While I would very much like to give input, my energy has been limited. These webinars often last about 4 hours which makes it very difficult (impossible) to attend and offer feedback on specifics discussed.
Alternatively, they indicate on the website they are using IdeaScale which is a crowdsourcing tool. But the link doesn’t show they have any ME/CFS projects listed at IdeaScale. See HERE. The website states “Details about IdeaScale are forthcoming”.
Comments can also be provided by sending email to MECFSResearchRoadmap@ninds.nih.gov
I have sent an email asking about IdeaScale and the time limit for giving feedback. I will post an update here if/when I receive a response. (See end of article for response.)
ME Needs Good Science
One of the bigger gaps in ME research is that much of the older research used patient groups who were not well defined.
We know that good science dictates that the fewest variables are needed for best results. The first step to reduce variables is to stratify patient groups.
Here are some of my thoughts about what I think is valuable to consider.
Stratify patients! It is bad science to do research on multiple patient groups under the ME/CFS umbrella and expect the results to be useful for ME.

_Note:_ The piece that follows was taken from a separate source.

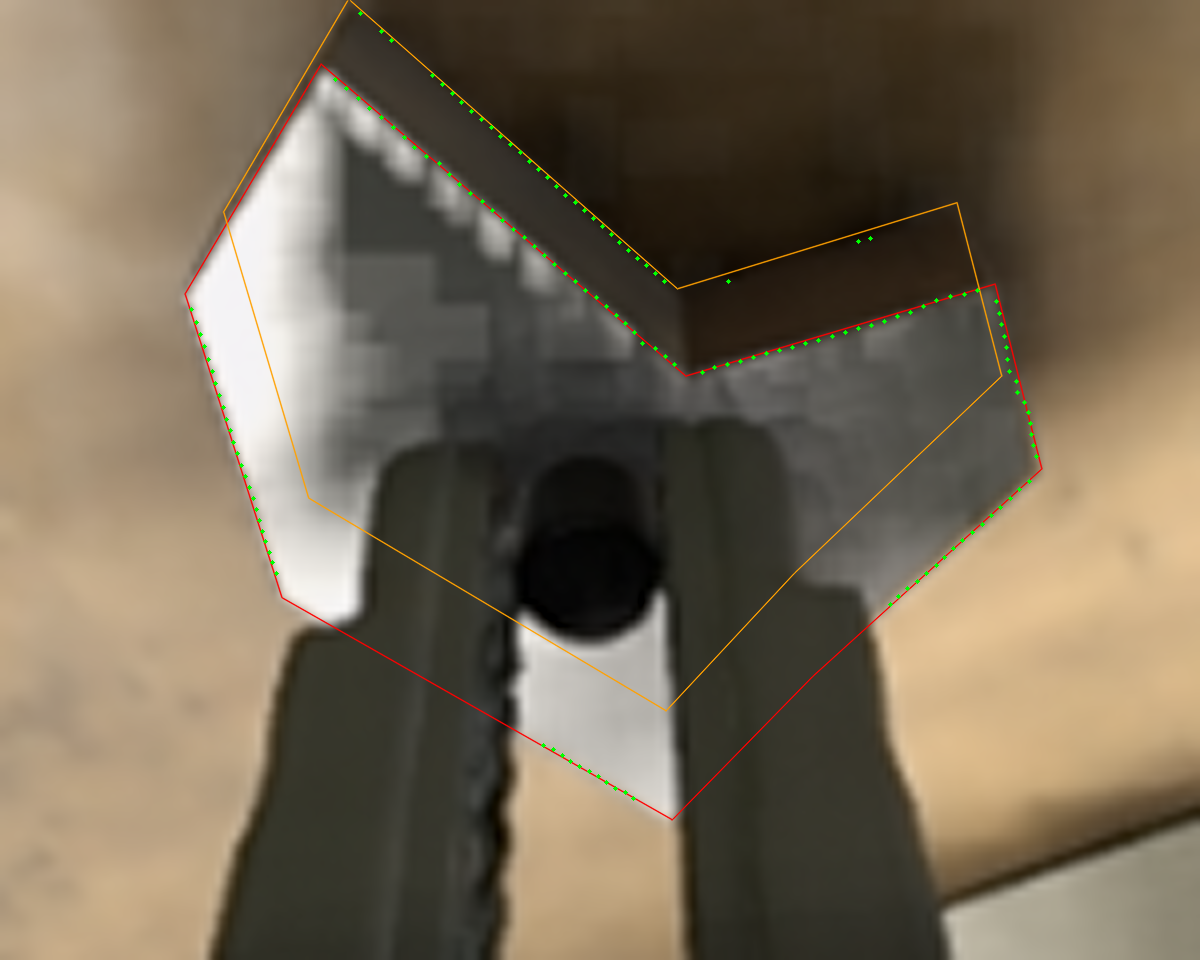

For decades we have seen the nonsense results that have occurred when using Oxford or CFS-Fukuda criteria that included results based on patients who don’t have post-exertional malaise.
Effective research for myalgic encephalomyelitis requires using the most recent research criteria. Using the 2011 International Consensus Criteria (ICC) will ensure the most effective patient selection.
Note: Educating doctors on how to verify an ICC diagnosis would help researchers. The ME International Consensus Primer offers thorough guidance. See HERE for the document in multiple languages.Stratify patients beyond just criteria. The following are some groupings that have shown promising results in previous research:
- Severity groupings
- Gender
- Sudden onset/gradual onset
- Pre/post menopause
- Age
- Length of time ill
Pursue biomarkers. We have A LOT of research that shows promise for biomarkers. These could either be stand alone biomarkers or used in conjunction with other biomarkers. ME-ICC Info group has organized a List of Possible Biomarkers that offer some good options to pursue.
Severe ME participation. It is imperative that the most severely ill are included in research as much as possible.
Evidence of the importance of stratification can be seen in the research we have gathered through the ME-ICC Info group’s research lists. See samples of this under research HERE.
I look forward to reading the report. The NIH has an atrocious history when it comes to research into ME. There is A LOT that needs to be done and they should have started decades ago.
While much more funding is needed to get answers, there is a lot we already know that has not been adequately leveraged to help ME patients. I hope the report validates much of what we already know so progress can be made toward FDA approved treatments as quickly as possible.
Colleen
Email from NIH responding to question about IdeaScale - dated Dec 8, 2023
Hi Colleen,
We are in the process of developing the text for IdeaScale for the first 4 webinars, so nothing has been posted yet. We will send an email out through the NIH ME/CFS listserv once it is open for comment. I am waiting for each of the webinar planning groups to finalize their research priorities which is what will be posted for comment.
Thanks!
Vicky
Information provided here or in comments is not to be considered medical advice
Thank you so much for all this great info. I'll read it over time. I've never been formally diagnosed but have now found a wellness clinic where they will help with that, and some of this material will enable me to set out my symptoms meaningfully.